Lutte contre le cancer : 25 nouveaux services de radiothérapie pour résorber le déficit
Le ministre de la Santé, Mohamed Seddik Ait Messaoudene, a annoncé lundi devant la commission de la santé de l’Assemblée populaire nationale le déploiement de 25 nouveaux services de radiothérapie à travers le territoire national, dans le cadre d’un vaste plan de renforcement de la prise en charge des patients cancéreux qui s’accompagne d’une accélération de la numérisation du secteur sanitaire. Lors de son exposé devant la commission de la santé, des affaires sociales, du travail et de la formation professionnelle, le ministre a détaillé « un ensemble de mesures prises, dont essentiellement le renforcement du secteur avec des services dotés en radiothérapie ». Ces 25 nouveaux services seront déployés « au niveau des nouveaux établissements hospitaliers, des hôpitaux en cours de réalisation et de certains établissements hospitaliers », a-t-il précisé, annonçant également « l’acquisition de 11 générateurs de rayons X ». Pour garantir la continuité des soins oncologiques et éviter les dysfonctionnements qui ont marqué ce secteur sensible par le passé, M. Ait Messaoudene a insisté sur la nécessité d' »effectuer de la maintenance et de l’entretien préventifs » des accélérateurs de rayons X. Il a souligné l’importance de « mobiliser les dotations financières indispensables aux dépenses de la maintenance, prises en charge par le compte d’affectation spéciale dédié à la lutte contre le cancer », tout en mentionnant la priorité accordée à « la formation spécialisée des utilisateurs des matériels de radiothérapie ». Le ministre a expliqué que le secteur œuvre pour « une exploitation la plus efficiente des ressources mises à disposition par l’État, afin d’assurer une prise en charge idoine des cancéreux ». Dans cette perspective, il a fait état du « renforcement du secteur avec cinq établissements hospitaliers spécialisés dans le traitement du cancer, dans les wilayas de Chlef, Tiaret, Bejaïa et Oran, et dont les travaux sont en voie de parachèvement ».

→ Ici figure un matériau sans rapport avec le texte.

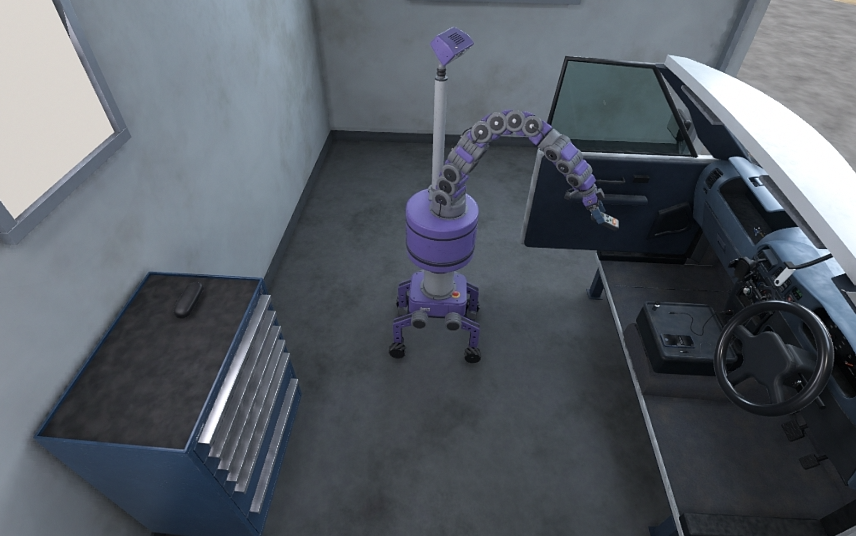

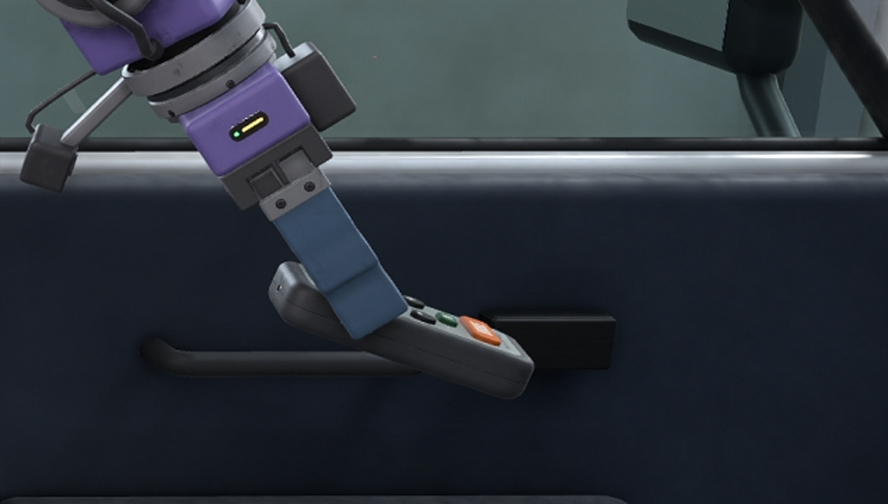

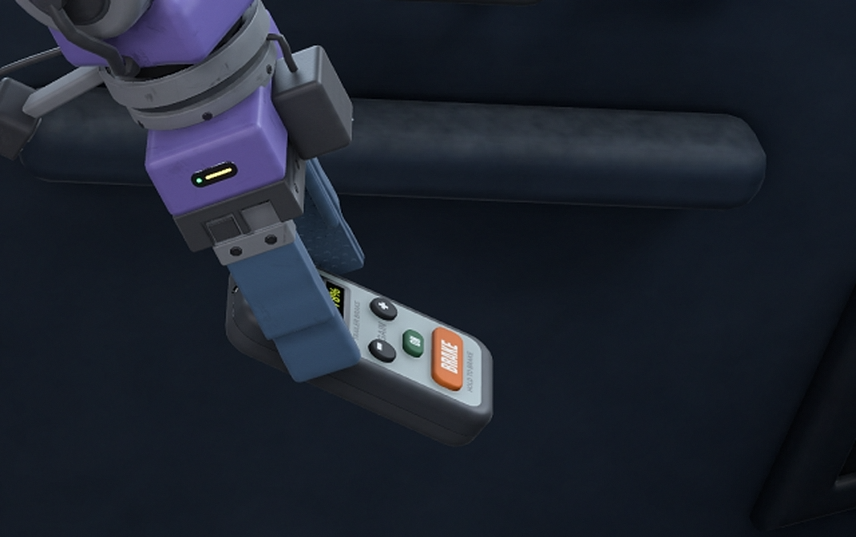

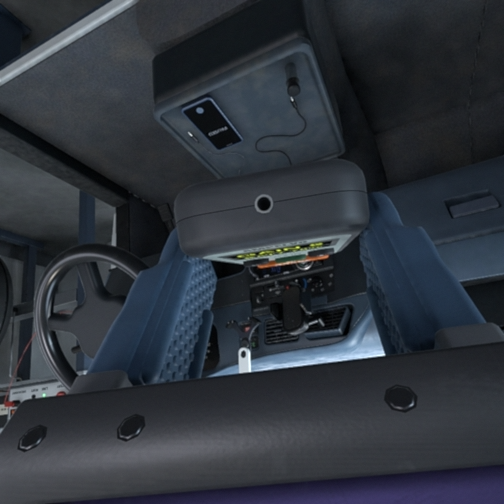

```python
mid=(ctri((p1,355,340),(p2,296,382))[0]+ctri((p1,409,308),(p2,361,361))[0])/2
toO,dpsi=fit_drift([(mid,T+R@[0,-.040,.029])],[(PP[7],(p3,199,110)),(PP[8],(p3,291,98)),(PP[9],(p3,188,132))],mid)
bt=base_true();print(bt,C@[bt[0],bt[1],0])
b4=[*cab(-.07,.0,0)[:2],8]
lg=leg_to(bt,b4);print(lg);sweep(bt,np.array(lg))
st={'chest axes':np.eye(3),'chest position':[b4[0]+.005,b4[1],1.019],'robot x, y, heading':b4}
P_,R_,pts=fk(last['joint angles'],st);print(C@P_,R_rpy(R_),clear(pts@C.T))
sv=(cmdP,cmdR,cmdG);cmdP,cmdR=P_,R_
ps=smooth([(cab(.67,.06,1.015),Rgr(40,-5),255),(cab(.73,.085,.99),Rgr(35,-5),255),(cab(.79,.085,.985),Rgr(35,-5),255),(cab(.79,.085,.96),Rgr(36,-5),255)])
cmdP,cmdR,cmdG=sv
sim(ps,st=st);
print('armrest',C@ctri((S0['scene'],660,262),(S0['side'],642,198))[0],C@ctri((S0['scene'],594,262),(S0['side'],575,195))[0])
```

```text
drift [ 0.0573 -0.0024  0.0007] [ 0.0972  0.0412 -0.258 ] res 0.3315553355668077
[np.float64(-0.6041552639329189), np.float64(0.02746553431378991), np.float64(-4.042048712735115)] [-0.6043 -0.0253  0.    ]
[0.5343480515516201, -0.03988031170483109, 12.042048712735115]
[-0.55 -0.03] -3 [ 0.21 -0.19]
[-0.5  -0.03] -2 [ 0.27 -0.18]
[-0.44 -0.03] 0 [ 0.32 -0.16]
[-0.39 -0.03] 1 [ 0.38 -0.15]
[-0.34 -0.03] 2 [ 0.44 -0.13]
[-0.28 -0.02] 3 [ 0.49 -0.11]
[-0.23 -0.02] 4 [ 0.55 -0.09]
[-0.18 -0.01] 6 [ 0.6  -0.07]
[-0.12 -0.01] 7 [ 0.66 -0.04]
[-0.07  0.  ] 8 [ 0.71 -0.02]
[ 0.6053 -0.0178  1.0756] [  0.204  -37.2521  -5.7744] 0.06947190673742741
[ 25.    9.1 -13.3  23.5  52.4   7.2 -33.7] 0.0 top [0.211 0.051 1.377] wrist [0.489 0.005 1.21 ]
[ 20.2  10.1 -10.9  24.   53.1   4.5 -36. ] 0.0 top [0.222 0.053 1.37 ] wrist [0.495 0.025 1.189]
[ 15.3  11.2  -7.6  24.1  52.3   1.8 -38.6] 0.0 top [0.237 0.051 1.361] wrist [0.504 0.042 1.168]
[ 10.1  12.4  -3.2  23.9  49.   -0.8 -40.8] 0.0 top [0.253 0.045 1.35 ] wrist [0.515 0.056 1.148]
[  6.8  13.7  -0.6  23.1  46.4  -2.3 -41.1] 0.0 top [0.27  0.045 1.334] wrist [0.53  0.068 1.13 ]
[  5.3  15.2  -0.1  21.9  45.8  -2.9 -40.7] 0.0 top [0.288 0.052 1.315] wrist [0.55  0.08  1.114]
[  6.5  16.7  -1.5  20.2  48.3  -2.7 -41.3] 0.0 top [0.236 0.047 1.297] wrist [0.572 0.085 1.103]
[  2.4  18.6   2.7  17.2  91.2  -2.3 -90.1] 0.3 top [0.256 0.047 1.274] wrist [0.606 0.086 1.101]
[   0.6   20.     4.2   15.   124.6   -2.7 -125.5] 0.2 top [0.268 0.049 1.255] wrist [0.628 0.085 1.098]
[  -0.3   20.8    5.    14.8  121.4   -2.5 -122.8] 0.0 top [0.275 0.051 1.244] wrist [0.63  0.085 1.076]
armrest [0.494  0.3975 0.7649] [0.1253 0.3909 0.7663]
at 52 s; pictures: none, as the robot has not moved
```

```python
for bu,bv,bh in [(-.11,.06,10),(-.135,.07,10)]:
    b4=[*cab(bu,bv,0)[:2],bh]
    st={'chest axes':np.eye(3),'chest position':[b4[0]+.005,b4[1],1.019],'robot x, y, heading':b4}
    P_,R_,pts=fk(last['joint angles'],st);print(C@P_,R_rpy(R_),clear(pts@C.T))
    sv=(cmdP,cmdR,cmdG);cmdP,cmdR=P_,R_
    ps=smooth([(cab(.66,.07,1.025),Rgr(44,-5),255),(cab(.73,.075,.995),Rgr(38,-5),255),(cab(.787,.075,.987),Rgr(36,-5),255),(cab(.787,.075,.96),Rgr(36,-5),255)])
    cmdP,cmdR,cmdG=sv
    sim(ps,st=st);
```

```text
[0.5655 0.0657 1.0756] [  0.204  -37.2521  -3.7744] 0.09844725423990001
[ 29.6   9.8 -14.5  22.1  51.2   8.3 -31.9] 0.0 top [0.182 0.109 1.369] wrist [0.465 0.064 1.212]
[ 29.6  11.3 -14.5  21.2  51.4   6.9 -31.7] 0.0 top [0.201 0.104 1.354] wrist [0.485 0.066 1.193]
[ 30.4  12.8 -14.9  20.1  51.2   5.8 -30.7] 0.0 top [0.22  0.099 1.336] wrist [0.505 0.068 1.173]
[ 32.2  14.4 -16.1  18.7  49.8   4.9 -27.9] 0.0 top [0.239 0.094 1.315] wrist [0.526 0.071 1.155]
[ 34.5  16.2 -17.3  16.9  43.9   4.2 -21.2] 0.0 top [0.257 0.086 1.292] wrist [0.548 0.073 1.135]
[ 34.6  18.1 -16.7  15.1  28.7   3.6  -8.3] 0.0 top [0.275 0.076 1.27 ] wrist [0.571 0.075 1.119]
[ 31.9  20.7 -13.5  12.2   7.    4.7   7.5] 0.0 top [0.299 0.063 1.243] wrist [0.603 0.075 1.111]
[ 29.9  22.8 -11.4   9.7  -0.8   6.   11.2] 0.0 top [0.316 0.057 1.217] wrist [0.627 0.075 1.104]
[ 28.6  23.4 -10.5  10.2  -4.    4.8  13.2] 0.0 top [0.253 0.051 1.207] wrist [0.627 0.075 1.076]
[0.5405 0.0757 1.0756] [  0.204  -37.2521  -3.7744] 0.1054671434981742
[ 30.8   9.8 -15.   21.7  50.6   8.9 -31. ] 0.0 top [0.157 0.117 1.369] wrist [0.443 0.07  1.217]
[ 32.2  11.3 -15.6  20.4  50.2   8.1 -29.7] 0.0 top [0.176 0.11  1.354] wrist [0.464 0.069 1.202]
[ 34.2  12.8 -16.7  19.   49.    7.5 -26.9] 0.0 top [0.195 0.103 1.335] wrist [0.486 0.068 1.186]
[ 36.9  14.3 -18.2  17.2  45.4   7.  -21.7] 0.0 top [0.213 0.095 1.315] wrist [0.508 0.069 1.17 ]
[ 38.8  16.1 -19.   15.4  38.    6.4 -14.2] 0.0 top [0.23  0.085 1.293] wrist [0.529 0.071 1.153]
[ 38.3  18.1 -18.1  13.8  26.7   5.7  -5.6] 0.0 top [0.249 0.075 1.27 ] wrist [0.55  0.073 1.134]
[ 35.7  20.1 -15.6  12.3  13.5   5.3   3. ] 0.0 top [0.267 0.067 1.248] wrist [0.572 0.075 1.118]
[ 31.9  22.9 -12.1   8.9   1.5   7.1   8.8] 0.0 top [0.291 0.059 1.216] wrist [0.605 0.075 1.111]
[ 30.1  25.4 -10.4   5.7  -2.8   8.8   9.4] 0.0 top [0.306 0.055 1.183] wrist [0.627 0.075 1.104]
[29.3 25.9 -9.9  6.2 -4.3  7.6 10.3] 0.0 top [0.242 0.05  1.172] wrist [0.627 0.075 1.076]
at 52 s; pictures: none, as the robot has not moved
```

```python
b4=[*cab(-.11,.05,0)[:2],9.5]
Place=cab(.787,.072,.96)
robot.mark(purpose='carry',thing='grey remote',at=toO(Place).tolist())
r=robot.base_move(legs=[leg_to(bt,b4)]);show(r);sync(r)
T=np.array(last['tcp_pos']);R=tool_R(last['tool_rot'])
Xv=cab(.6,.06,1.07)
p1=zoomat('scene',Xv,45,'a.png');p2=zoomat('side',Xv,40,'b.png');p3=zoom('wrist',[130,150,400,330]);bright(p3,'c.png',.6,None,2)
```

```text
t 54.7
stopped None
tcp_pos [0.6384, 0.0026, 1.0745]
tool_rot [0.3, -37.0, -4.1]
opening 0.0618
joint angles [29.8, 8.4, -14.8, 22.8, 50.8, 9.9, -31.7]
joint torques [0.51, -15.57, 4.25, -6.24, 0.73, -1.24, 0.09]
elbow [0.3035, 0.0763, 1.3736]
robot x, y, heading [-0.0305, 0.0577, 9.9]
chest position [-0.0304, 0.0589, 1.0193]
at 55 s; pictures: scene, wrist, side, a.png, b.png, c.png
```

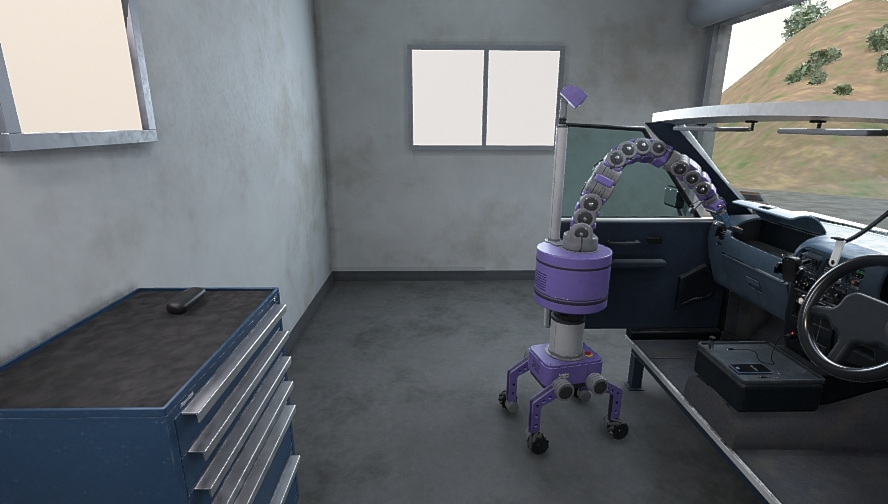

Concernant l’organisation des soins spécialisés, M. Ait Messaoudene a relevé « le recours à la numérisation dans le suivi des dossiers des malades, dans leur transfert et dans l’organisation des urgences médicales ». Le ministre a d’ailleurs mis l’accent sur « la généralisation de la numérisation » dans l’ensemble du secteur, rappelant que tous les services d’urgence et polycliniques sont désormais numérisés, et que des travaux sont en cours pour « généraliser l’utilisation de la plateforme des ordonnances électroniques et la mise en place progressive des dossiers médicaux électroniques dans les hôpitaux ». Il a également évoqué la mise en service de « nouvelles plateformes numériques pour la gestion des différentes opérations, notamment le transfert des patients, la gestion des pharmacies privées et l’organisation des rendez-vous de radiothérapie ». DaLe ministre a révélé les préparatifs en cours pour le lancement d’une plateforme numérique exploitant l’intelligence artificielle pour « la lecture à distance d’images radiologiques médicales », ainsi qu’une application mobile qui permettra au citoyen « d’accéder à son dossier médical, de prendre rendez-vous avec les spécialistes et de faire des consultations et des examens médicaux rapidement à distance ».
Sur le volet des ressources humaines, M. Ait Messaoudene a indiqué que « les amendements apportés aux nouveaux statuts particuliers des professionnels du secteur de la santé sont en cours de débat, sur la base des propositions des partenaires sociaux dans le cadre d’une commission ministérielle mise en place à cet effet ». Il a également annoncé qu’un accord a été conclu avec le ministère de l’Enseignement supérieur pour « augmenter le nombre des médecins résidents dans certaines spécialités, élargir l’éventail des spécialités et augmenter le nombre de wilayas concernées par le programme de formation de spécialistes, au profit de la population des wilayas du sud et des hauts plateaux ».